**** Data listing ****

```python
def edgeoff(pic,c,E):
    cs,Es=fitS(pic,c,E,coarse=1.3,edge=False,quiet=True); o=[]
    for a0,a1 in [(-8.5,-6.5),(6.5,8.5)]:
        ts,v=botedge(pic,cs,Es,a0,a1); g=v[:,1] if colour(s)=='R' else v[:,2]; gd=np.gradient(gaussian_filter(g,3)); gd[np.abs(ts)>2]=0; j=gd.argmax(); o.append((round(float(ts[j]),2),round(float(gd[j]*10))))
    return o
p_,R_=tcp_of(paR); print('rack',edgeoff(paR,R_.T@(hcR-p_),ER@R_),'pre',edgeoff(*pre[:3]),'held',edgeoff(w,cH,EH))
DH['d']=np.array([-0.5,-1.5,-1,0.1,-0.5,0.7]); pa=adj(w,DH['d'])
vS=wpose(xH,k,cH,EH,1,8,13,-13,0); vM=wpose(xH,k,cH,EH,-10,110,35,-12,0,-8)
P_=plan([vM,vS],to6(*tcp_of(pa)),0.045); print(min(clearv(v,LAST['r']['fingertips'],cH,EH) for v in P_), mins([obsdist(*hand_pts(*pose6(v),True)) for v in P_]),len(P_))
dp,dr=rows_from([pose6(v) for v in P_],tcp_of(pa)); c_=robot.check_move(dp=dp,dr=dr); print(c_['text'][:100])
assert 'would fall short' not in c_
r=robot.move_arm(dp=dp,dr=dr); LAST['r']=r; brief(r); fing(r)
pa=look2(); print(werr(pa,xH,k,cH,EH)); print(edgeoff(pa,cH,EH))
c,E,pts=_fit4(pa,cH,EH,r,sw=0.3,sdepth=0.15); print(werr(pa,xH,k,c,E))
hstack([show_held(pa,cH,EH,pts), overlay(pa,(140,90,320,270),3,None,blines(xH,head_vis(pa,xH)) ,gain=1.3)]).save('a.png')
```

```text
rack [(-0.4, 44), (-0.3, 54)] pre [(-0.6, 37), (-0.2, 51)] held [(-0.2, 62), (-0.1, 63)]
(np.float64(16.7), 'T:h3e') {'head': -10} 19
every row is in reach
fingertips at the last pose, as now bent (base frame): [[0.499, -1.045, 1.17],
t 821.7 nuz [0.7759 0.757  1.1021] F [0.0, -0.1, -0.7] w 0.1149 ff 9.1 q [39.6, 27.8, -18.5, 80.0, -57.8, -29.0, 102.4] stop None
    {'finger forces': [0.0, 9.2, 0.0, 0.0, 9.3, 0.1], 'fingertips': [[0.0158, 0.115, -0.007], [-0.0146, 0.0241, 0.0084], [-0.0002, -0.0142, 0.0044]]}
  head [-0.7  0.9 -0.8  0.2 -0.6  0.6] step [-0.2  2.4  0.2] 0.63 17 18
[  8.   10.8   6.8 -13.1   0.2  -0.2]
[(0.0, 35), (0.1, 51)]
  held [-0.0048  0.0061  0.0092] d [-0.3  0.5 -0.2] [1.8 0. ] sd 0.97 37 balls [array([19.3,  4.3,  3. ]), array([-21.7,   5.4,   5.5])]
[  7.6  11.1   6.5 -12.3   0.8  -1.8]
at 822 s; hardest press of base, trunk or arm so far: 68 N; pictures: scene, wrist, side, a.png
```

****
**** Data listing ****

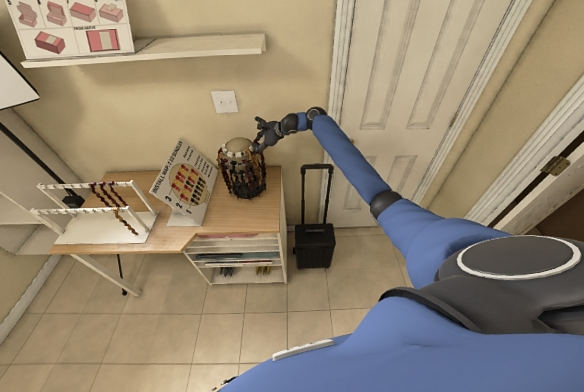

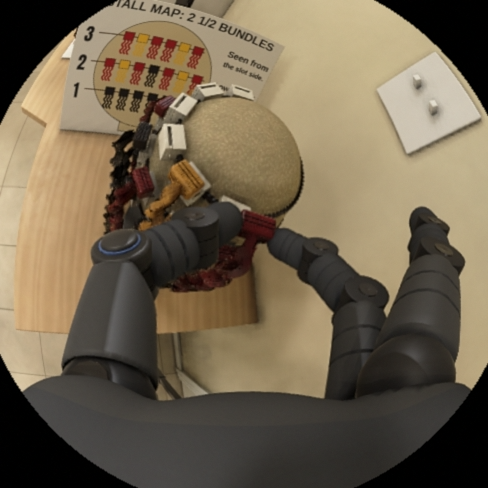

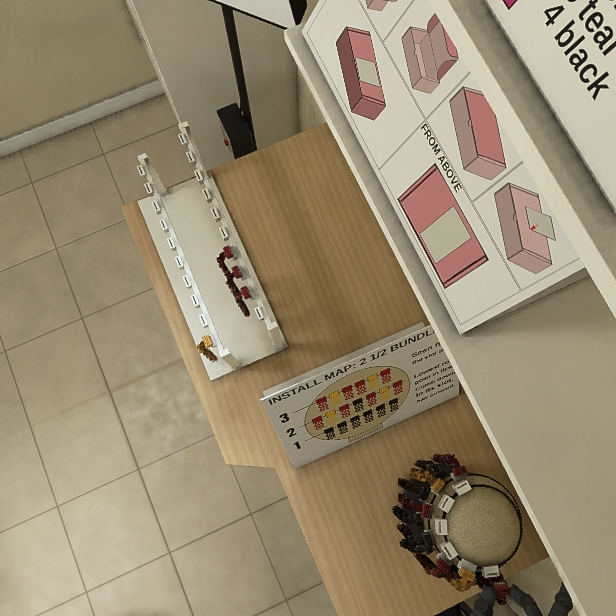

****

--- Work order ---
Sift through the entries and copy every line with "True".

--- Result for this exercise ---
    cs,Es=fitS(pic,c,E,coarse=1.3,edge=False,quiet=True); o=[]
P_=plan([vM,vS],to6(*tcp_of(pa)),0.045); print(min(clearv(v,LAST['r']['fingertips'],cH,EH) for v in P_), mins([obsdist(*hand_pts(*pose6(v),True)) for v in P_]),len(P_))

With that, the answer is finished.